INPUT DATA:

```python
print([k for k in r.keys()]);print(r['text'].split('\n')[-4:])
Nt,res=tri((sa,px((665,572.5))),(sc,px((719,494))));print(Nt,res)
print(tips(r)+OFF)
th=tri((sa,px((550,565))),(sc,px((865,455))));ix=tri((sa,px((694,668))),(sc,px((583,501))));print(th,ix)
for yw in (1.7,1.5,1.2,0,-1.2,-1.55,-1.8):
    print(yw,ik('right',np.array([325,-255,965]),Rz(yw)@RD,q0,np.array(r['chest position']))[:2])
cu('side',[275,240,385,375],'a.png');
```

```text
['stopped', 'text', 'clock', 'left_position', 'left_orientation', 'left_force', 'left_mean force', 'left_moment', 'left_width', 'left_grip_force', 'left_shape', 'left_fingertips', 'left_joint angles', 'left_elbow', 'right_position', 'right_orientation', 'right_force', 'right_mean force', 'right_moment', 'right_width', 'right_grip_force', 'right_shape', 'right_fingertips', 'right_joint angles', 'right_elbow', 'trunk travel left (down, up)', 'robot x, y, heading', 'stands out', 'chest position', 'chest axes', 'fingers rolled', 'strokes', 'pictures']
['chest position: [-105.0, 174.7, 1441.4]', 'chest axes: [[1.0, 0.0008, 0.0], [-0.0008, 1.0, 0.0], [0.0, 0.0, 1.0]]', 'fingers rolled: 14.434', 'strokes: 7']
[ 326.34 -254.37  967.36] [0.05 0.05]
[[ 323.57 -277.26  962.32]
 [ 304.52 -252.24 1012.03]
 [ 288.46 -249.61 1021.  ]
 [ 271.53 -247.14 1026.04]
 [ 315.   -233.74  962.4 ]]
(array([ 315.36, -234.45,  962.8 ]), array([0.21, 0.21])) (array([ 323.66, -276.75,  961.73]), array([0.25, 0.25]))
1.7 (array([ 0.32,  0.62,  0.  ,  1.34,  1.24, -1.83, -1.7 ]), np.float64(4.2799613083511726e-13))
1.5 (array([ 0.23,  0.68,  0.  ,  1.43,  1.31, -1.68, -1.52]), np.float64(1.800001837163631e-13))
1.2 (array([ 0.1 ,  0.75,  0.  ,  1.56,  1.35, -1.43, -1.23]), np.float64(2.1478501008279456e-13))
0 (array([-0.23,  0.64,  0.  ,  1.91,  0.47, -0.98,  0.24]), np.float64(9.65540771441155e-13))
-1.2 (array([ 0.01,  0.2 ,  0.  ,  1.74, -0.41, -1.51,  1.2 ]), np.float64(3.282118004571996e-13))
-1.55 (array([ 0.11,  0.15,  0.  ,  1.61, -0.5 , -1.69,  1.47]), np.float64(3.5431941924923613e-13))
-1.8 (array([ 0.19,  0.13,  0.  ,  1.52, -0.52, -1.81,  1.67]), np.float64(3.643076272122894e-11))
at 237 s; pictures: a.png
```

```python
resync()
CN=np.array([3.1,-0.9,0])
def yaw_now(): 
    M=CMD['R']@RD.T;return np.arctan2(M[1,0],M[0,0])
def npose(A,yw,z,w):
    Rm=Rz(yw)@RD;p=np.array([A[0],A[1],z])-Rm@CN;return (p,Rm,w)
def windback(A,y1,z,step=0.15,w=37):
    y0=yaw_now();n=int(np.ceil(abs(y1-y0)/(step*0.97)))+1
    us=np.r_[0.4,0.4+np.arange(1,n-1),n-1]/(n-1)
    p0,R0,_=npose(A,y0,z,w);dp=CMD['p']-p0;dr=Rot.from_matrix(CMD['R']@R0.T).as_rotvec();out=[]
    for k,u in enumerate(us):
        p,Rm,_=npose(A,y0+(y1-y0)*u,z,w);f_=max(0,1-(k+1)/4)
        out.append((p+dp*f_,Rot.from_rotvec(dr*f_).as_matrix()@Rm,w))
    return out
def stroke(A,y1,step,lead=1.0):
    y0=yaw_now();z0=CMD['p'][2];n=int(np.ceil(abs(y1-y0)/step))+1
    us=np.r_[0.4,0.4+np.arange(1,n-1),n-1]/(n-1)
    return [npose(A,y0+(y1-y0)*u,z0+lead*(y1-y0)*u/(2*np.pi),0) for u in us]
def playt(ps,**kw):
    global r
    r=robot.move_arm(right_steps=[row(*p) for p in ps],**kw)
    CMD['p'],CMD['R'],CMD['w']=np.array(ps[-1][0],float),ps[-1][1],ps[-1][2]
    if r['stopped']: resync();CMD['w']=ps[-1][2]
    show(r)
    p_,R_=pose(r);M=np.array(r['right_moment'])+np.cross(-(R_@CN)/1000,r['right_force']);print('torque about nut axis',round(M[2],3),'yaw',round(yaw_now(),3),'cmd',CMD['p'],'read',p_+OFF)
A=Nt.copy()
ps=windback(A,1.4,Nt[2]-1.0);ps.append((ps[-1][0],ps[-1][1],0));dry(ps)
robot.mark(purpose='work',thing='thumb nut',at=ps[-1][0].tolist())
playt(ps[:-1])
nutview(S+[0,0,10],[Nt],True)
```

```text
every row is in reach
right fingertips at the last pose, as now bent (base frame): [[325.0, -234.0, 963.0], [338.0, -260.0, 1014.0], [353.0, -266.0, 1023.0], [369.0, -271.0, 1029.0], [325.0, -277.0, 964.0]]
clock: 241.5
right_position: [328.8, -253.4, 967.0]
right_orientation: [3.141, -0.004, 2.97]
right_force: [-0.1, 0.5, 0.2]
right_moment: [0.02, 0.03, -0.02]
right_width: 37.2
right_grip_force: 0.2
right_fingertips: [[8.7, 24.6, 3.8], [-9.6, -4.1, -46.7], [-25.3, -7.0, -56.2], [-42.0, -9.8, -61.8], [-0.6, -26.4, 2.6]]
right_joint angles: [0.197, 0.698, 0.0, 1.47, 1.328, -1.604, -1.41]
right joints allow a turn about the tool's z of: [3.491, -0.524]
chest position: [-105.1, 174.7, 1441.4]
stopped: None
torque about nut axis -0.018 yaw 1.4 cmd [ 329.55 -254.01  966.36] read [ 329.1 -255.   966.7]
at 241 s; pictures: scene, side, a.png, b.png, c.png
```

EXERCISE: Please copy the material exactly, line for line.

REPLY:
```python
print([k for k in r.keys()]);print(r['text'].split('\n')[-4:])
Nt,res=tri((sa,px((665,572.5))),(sc,px((719,494))));print(Nt,res)
print(tips(r)+OFF)
th=tri((sa,px((550,565))),(sc,px((865,455))));ix=tri((sa,px((694,668))),(sc,px((583,501))));print(th,ix)
for yw in (1.7,1.5,1.2,0,-1.2,-1.55,-1.8):
    print(yw,ik('right',np.array([325,-255,965]),Rz(yw)@RD,q0,np.array(r['chest position']))[:2])
cu('side',[275,240,385,375],'a.png');
```

```text
['stopped', 'text', 'clock', 'left_position', 'left_orientation', 'left_force', 'left_mean force', 'left_moment', 'left_width', 'left_grip_force', 'left_shape', 'left_fingertips', 'left_joint angles', 'left_elbow', 'right_position', 'right_orientation', 'right_force', 'right_mean force', 'right_moment', 'right_width', 'right_grip_force', 'right_shape', 'right_fingertips', 'right_joint angles', 'right_elbow', 'trunk travel left (down, up)', 'robot x, y, heading', 'stands out', 'chest position', 'chest axes', 'fingers rolled', 'strokes', 'pictures']
['chest position: [-105.0, 174.7, 1441.4]', 'chest axes: [[1.0, 0.0008, 0.0], [-0.0008, 1.0, 0.0], [0.0, 0.0, 1.0]]', 'fingers rolled: 14.434', 'strokes: 7']
[ 326.34 -254.37  967.36] [0.05 0.05]
[[ 323.57 -277.26  962.32]
 [ 304.52 -252.24 1012.03]
 [ 288.46 -249.61 1021.  ]
 [ 271.53 -247.14 1026.04]
 [ 315.   -233.74  962.4 ]]
(array([ 315.36, -234.45,  962.8 ]), array([0.21, 0.21])) (array([ 323.66, -276.75,  961.73]), array([0.25, 0.25]))
1.7 (array([ 0.32,  0.62,  0.  ,  1.34,  1.24, -1.83, -1.7 ]), np.float64(4.2799613083511726e-13))
1.5 (array([ 0.23,  0.68,  0.  ,  1.43,  1.31, -1.68, -1.52]), np.float64(1.800001837163631e-13))
1.2 (array([ 0.1 ,  0.75,  0.  ,  1.56,  1.35, -1.43, -1.23]), np.float64(2.1478501008279456e-13))
0 (array([-0.23,  0.64,  0.  ,  1.91,  0.47, -0.98,  0.24]), np.float64(9.65540771441155e-13))
-1.2 (array([ 0.01,  0.2 ,  0.  ,  1.74, -0.41, -1.51,  1.2 ]), np.float64(3.282118004571996e-13))
-1.55 (array([ 0.11,  0.15,  0.  ,  1.61, -0.5 , -1.69,  1.47]), np.float64(3.5431941924923613e-13))
-1.8 (array([ 0.19,  0.13,  0.  ,  1.52, -0.52, -1.81,  1.67]), np.float64(3.643076272122894e-11))
at 237 s; pictures: a.png
```

```python
resync()
CN=np.array([3.1,-0.9,0])
def yaw_now(): 
    M=CMD['R']@RD.T;return np.arctan2(M[1,0],M[0,0])
def npose(A,yw,z,w):
    Rm=Rz(yw)@RD;p=np.array([A[0],A[1],z])-Rm@CN;return (p,Rm,w)
def windback(A,y1,z,step=0.15,w=37):
    y0=yaw_now();n=int(np.ceil(abs(y1-y0)/(step*0.97)))+1
    us=np.r_[0.4,0.4+np.arange(1,n-1),n-1]/(n-1)
    p0,R0,_=npose(A,y0,z,w);dp=CMD['p']-p0;dr=Rot.from_matrix(CMD['R']@R0.T).as_rotvec();out=[]
    for k,u in enumerate(us):
        p,Rm,_=npose(A,y0+(y1-y0)*u,z,w);f_=max(0,1-(k+1)/4)
        out.append((p+dp*f_,Rot.from_rotvec(dr*f_).as_matrix()@Rm,w))
    return out
def stroke(A,y1,step,lead=1.0):
    y0=yaw_now();z0=CMD['p'][2];n=int(np.ceil(abs(y1-y0)/step))+1
    us=np.r_[0.4,0.4+np.arange(1,n-1),n-1]/(n-1)
    return [npose(A,y0+(y1-y0)*u,z0+lead*(y1-y0)*u/(2*np.pi),0) for u in us]
def playt(ps,**kw):
    global r
    r=robot.move_arm(right_steps=[row(*p) for p in ps],**kw)
    CMD['p'],CMD['R'],CMD['w']=np.array(ps[-1][0],float),ps[-1][1],ps[-1][2]
    if r['stopped']: resync();CMD['w']=ps[-1][2]
    show(r)
    p_,R_=pose(r);M=np.array(r['right_moment'])+np.cross(-(R_@CN)/1000,r['right_force']);print('torque about nut axis',round(M[2],3),'yaw',round(yaw_now(),3),'cmd',CMD['p'],'read',p_+OFF)
A=Nt.copy()
ps=windback(A,1.4,Nt[2]-1.0);ps.append((ps[-1][0],ps[-1][1],0));dry(ps)
robot.mark(purpose='work',thing='thumb nut',at=ps[-1][0].tolist())
playt(ps[:-1])
nutview(S+[0,0,10],[Nt],True)
```

```text
every row is in reach
right fingertips at the last pose, as now bent (base frame): [[325.0, -234.0, 963.0], [338.0, -260.0, 1014.0], [353.0, -266.0, 1023.0], [369.0, -271.0, 1029.0], [325.0, -277.0, 964.0]]
clock: 241.5
right_position: [328.8, -253.4, 967.0]
right_orientation: [3.141, -0.004, 2.97]
right_force: [-0.1, 0.5, 0.2]
right_moment: [0.02, 0.03, -0.02]
right_width: 37.2
right_grip_force: 0.2
right_fingertips: [[8.7, 24.6, 3.8], [-9.6, -4.1, -46.7], [-25.3, -7.0, -56.2], [-42.0, -9.8, -61.8], [-0.6, -26.4, 2.6]]
right_joint angles: [0.197, 0.698, 0.0, 1.47, 1.328, -1.604, -1.41]
right joints allow a turn about the tool's z of: [3.491, -0.524]
chest position: [-105.1, 174.7, 1441.4]
stopped: None
torque about nut axis -0.018 yaw 1.4 cmd [ 329.55 -254.01  966.36] read [ 329.1 -255.   966.7]
at 241 s; pictures: scene, side, a.png, b.png, c.png
```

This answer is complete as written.